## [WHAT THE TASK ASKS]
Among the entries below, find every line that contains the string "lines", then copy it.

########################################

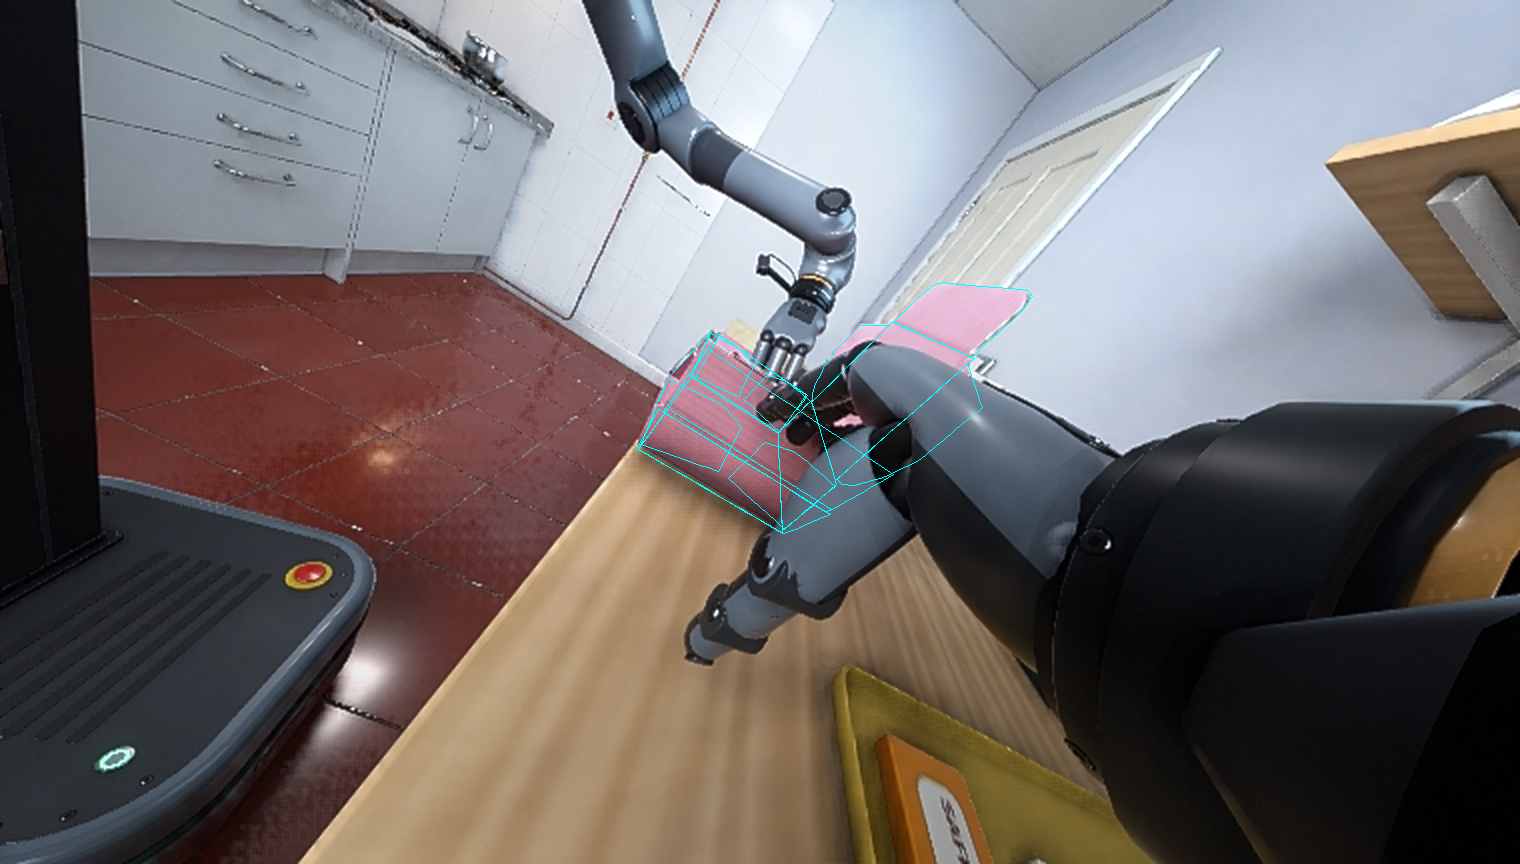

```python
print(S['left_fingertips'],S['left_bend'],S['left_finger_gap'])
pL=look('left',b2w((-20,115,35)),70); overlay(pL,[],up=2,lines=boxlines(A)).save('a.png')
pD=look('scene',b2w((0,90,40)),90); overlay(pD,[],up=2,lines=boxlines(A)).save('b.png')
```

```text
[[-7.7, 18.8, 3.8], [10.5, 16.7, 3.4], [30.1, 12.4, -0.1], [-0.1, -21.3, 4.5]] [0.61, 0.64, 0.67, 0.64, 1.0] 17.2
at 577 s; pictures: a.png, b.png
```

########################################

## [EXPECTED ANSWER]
pL=look('left',b2w((-20,115,35)),70); overlay(pL,[],up=2,lines=boxlines(A)).save('a.png')
pD=look('scene',b2w((0,90,40)),90); overlay(pD,[],up=2,lines=boxlines(A)).save('b.png')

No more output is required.